Materialism was growing by leaps and bounds. The technology revolution kicked off its fifteen-year-plus marathon and people started to expect more. Money began to flow. Lots of whiners made lots of dollars.

Those were the days of 10-15 percent raises and most (but not all of us) thought more was better than less. People were grasping for not just the brass ring but the golden one. Americans got onto a whirlpool that helped whiners blossom.

Whining is easy to acquire and much harder to give up. It’s a distasteful quality and some learned to do it with finesse. Others were plain irritating. What possessed people to acquire such a tactic, which is known as a childish tool for attention?

By its nature whining implies a negative emotion. It unleashes a sort of guttural sound that rubs chalk across the blackboard of the senses. In this state of grumpiness the grousing becomes contagiously clear.

Whining was such an omnipresent trend that buttons were made with an anti-whining symbol. I wore one as a protest, but only those near and dear to me got why.

What did people have to complain about? Why were they easily duped into a consciousness that valued (and still values) things over hearts? It’s a question that I have pondered for twenty-some years and it gave birth to many other queries. How much is too much? When you have a lot, why do you want more? Why do you disparage those who are not as motivated? Why belittle those not able to rise above? Why is money more important than people in your life? Why are people easier to dispose of than your stocks and bonds? Why cry about trivialities? Why whine at all?

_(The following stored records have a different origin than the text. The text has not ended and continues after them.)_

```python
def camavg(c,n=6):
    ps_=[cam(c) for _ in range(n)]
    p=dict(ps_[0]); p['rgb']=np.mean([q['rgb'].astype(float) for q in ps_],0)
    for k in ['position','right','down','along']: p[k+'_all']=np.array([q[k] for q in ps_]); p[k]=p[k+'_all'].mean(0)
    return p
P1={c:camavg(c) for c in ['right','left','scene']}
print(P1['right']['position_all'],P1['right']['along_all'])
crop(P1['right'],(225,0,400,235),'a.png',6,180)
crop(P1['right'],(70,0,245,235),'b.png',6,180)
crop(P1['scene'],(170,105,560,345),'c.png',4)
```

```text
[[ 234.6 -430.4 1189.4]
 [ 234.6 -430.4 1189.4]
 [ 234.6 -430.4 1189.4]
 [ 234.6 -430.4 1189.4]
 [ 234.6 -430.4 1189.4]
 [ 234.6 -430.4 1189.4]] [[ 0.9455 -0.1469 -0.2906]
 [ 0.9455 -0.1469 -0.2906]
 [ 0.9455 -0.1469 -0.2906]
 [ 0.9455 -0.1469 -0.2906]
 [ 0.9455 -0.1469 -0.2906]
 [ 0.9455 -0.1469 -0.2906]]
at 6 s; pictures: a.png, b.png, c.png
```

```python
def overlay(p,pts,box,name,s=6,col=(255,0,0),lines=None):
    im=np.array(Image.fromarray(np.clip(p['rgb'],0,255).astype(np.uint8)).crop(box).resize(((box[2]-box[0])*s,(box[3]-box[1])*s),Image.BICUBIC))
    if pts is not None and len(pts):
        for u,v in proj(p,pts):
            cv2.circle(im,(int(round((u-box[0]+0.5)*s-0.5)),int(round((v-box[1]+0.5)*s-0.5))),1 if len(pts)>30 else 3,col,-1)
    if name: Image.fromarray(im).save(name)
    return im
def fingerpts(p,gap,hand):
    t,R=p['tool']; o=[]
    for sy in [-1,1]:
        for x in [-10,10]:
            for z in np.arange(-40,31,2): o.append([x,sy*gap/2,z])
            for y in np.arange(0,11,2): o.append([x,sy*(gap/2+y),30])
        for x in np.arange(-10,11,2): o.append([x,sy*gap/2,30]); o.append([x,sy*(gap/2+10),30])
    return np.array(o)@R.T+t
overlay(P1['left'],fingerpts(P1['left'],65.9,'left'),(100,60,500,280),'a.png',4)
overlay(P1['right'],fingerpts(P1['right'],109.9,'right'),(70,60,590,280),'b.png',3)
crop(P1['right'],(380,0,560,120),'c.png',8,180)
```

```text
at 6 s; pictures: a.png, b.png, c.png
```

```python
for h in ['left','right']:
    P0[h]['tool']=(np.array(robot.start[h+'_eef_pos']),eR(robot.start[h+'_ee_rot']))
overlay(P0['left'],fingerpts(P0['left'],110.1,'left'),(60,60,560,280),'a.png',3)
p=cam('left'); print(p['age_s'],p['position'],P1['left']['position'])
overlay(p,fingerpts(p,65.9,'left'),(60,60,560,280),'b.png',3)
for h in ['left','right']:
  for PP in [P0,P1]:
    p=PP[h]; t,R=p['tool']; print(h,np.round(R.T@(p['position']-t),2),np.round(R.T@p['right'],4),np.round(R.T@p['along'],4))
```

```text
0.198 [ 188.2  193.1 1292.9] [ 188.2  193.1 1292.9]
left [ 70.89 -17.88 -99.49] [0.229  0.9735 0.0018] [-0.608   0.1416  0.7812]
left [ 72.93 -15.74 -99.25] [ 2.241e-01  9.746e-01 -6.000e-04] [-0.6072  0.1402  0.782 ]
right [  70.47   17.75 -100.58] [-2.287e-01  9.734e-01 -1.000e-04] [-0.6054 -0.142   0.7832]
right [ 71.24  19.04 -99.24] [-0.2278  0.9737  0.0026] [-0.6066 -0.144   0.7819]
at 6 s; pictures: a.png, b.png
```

The saddest component of this whining of the haves is their acquisition of hardness. They lost their ability for empathy and sympathy. All emotions seem suppressed and their surface is made of plastic parties with McMansions, which are accompanied by second and possibly even third homes. Again how much is too much?

An illusion was created: greenbacks bring happiness. When all is said and done, if you have spent your life running after Cleveland ($1,000), moving endlessly toward Madison ($5,000), and chasing Chase ($10,000), you are shocked to discover that we all poop and we all die.

The movement that began from triviality eventually found a solid basis for its existence. In the millennium people really are finding things that are worthy of a good whine.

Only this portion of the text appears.